CMS Proposes Mandatory Medicare Payment Model for Kidney Transplants

The United States Centers for Medicare and Medicaid Services (CMS) recently proposed a new mandatory Medicare payment model to test whether performance-based incentives for hospitals may improve the system and better connect patients who need kidney transplants with the needed organs.

CMS notes that kidney transplantation is often the best method of treatment for patients with chronic kidney disease and end-stage renal disease but that there are more people that need a kidney than there are organs available. The goal of the proposed model is to “drive meaningful growth” in the kidney transplant rate by maximizing the use of deceased donor kidneys and facilitating more transplants from living donors. The proposed model also aims to reduce barriers to care and address health disparities.

Under the proposed Increasing Organ Transplant Access Model, transplant hospitals would be encouraged to use more of the kidneys that become available for transplantation and facilitate more transplants from living donors. The model also aims to improve greater care coordination and patient-centered care in the process of being waitlisted for – and receiving – a kidney transplant.
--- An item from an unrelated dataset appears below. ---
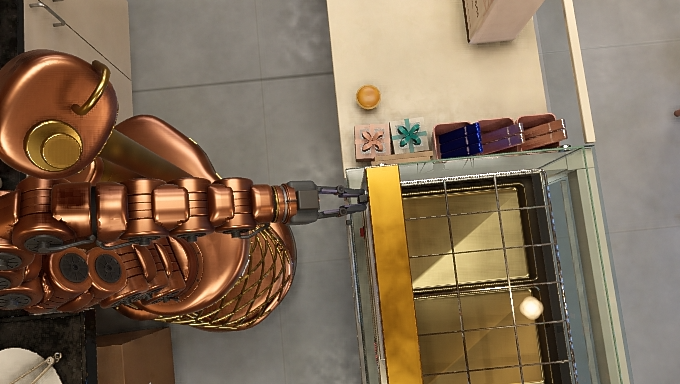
CMS would select half of the donation service areas (DSAs) and all eligible kidney transplant hospitals within would participate in the mandatory model. The other half of transplant hospitals would serve as the comparison group for evaluation purposes. Eligible hospitals are those that are non-pediatric transplant hospitals with an active kidney transplant program and that perform an annual average of 11 or more kidney transplants in the three baseline years prior to the start of the model in 2025. The model would require data-sharing and provide incentives for participating transplant hospitals to improve the patient experience. Patients would receive a notice of attribution if their transplant hospital participates in the model and would not be limited to their attributed transplant hospital.

Out of the 257 transplant hospitals in the country, about 90 would be required to participate in the model.
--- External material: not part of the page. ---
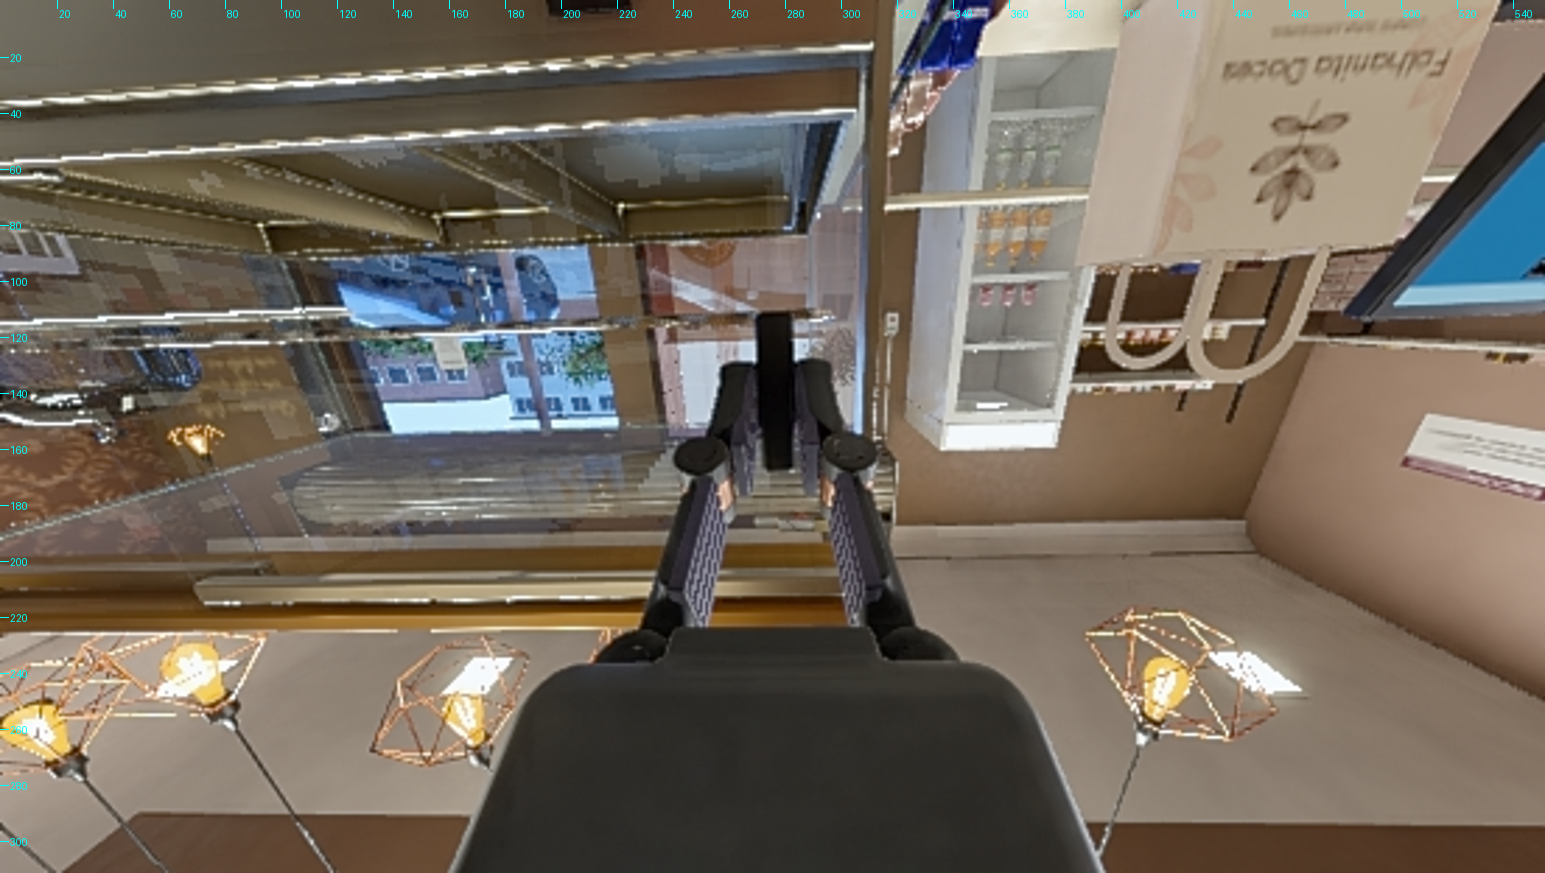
Based on the participating transplant hospital’s final performance score, it would either: receive upside risk payments from CMS, fall in a neutral zone and neither receive an upside risk payment nor owe a downside risk payment, or owe downside risk payments to CMS. The final performance score would be out of a total of 100 points and calculated on a set of proposed metrics within three domains: (1) achievement – based on the number of kidney transplants for a total of 60 points; (2) efficiency – based on the organ offer acceptance rate ratio for a total of 20 points; and (3) quality – based on the CollaboRATE Shared Decision-Making Score, Colorectal Cancer Screening, Three-Item Care Transition Measure, and a post-transplant composite graft survival rate measure for a total of 20 points.

“Modernizing the organ transplantation system is a top priority for the Biden-Harris Administration,” said CMS Administrator Chiquita Brooks-LaSure. “Kidney transplantation helps people live healthier and longer lives because they no longer have to undergo dialysis. The Increasing Organ Transplant Access Model would be an important step forward in improving the kidney transplant process for everyone on a waitlist and those who have received a transplant.”

The Increasing Organ Transplant Access Model is a proposed six-year, mandatory model that would begin on January 1, 2025.